Ca + 2H2O --> Ca(OH)2 + H2

mols Ca = grams Ca/atomic mass Ca = ?
1 mol Ca produces 1 mol H2 gas.
That 1 mol H2 gas will be dry H2 gas. Use PV = nRT and solve for V in liters at the conditions listed.

To determine the volume of dry hydrogen gas produced when 5.00 g of calcium reacts, we can use the ideal gas law equation: PV = nRT.

First, we need to convert the mass of calcium (5.00 g) to moles. We can do this by dividing the mass by the molar mass of calcium.

The molar mass of calcium (Ca) is 40.08 g/mol, so:

5.00 g / 40.08 g/mol = 0.1246 mol

Now, let's consider the balanced equation: Ca(s) + H2O(l) → CaO(s) + H2(g)

From the equation, we can see that 1 mole of calcium will produce 1 mole of hydrogen gas (H2). Therefore, the number of moles of hydrogen gas produced is also 0.1246 mol.

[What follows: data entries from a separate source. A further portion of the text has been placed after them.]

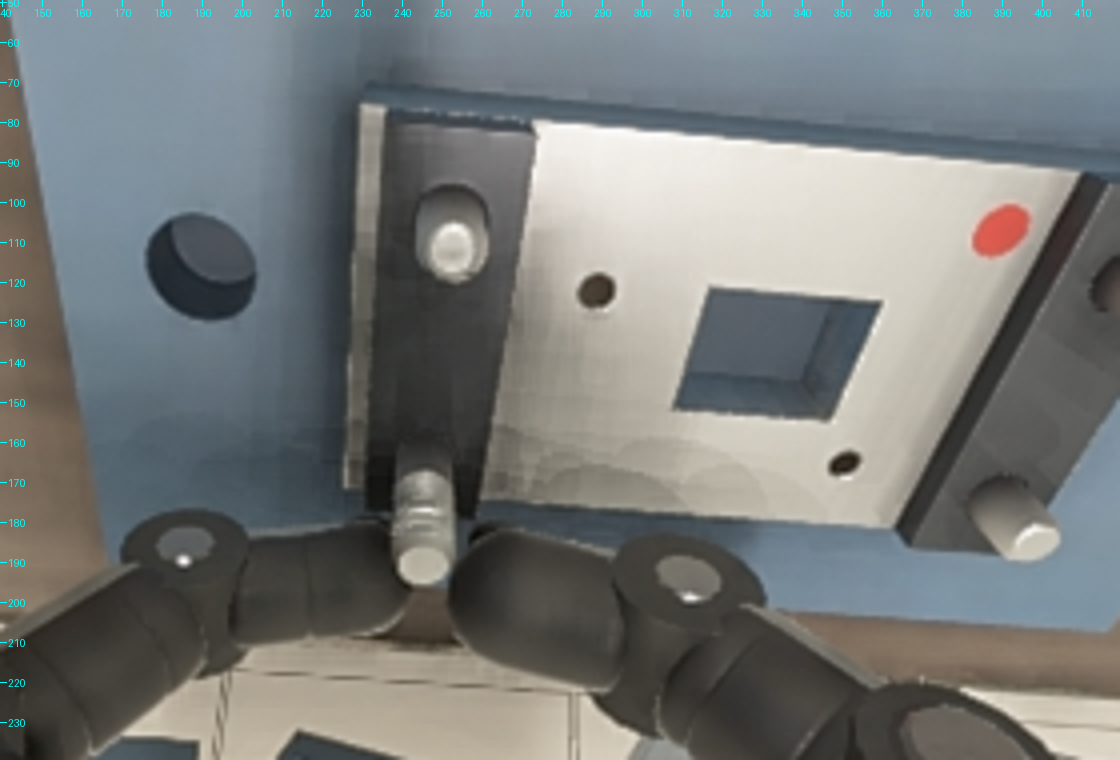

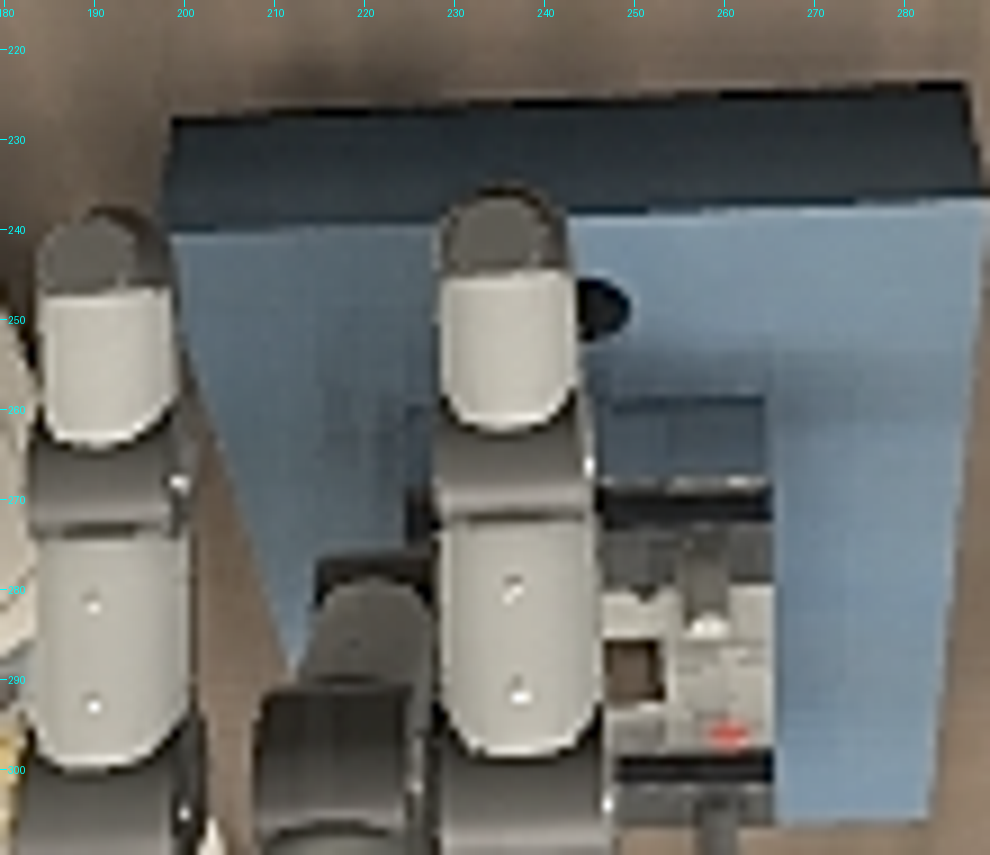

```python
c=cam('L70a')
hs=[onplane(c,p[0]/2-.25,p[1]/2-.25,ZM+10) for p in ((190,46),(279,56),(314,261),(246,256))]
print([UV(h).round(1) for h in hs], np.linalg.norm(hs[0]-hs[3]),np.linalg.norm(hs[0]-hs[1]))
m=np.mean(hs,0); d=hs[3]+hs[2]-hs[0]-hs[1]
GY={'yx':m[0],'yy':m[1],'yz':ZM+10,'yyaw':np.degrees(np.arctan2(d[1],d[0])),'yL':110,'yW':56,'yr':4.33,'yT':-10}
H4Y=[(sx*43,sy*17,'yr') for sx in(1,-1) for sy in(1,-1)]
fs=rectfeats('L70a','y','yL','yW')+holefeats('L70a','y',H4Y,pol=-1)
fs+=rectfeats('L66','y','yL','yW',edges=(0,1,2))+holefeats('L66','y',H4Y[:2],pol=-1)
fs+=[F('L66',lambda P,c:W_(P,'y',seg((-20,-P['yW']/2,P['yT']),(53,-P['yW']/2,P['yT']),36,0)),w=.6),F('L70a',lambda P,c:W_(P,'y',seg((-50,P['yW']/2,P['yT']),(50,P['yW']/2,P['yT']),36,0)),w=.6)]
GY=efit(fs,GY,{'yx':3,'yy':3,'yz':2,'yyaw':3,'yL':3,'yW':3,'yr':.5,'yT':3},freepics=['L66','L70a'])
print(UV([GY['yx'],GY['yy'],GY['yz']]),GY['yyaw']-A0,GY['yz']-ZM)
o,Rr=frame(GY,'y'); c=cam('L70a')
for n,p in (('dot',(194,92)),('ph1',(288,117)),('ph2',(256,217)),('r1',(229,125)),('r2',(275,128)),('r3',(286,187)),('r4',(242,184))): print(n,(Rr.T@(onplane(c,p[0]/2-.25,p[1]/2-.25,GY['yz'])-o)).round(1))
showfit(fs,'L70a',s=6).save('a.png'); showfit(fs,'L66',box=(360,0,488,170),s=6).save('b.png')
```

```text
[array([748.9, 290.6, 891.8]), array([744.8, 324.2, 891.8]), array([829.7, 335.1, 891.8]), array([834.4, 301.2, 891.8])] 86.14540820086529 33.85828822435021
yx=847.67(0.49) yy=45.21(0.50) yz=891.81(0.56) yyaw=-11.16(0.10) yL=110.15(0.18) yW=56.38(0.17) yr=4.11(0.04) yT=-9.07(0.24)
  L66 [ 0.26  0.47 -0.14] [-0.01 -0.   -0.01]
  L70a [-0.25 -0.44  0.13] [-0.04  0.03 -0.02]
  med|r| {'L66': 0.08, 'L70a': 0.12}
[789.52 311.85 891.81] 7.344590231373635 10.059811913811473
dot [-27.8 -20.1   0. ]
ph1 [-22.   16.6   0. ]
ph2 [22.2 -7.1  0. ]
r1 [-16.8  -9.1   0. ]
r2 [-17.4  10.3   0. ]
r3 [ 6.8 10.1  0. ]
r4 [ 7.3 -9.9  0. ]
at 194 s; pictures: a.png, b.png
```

Next, we need to convert the conditions from Celsius to Kelvin (K) to use in the ideal gas law equation. The conversion is done by adding 273.15 to the Celsius temperature:

42 °C + 273.15 = 315.15 K

We also need to convert the pressure from mmHg to atm, dividing by 760 (since 760 mmHg is equal to 1 atm):

770 mmHg / 760 mmHg/atm = 1.01 atm

Now, we can plug the values into the ideal gas law equation:

PV = nRT

V = (nRT) / P

V = (0.1246 mol) x (0.0821 L·atm/mol·K) x (315.15 K) / (1.01 atm)

Calculating, we find that:

V ≈ 3.48 L

Therefore, the volume of dry hydrogen gas produced when 5.00 g of calcium reacts is approximately 3.48 liters.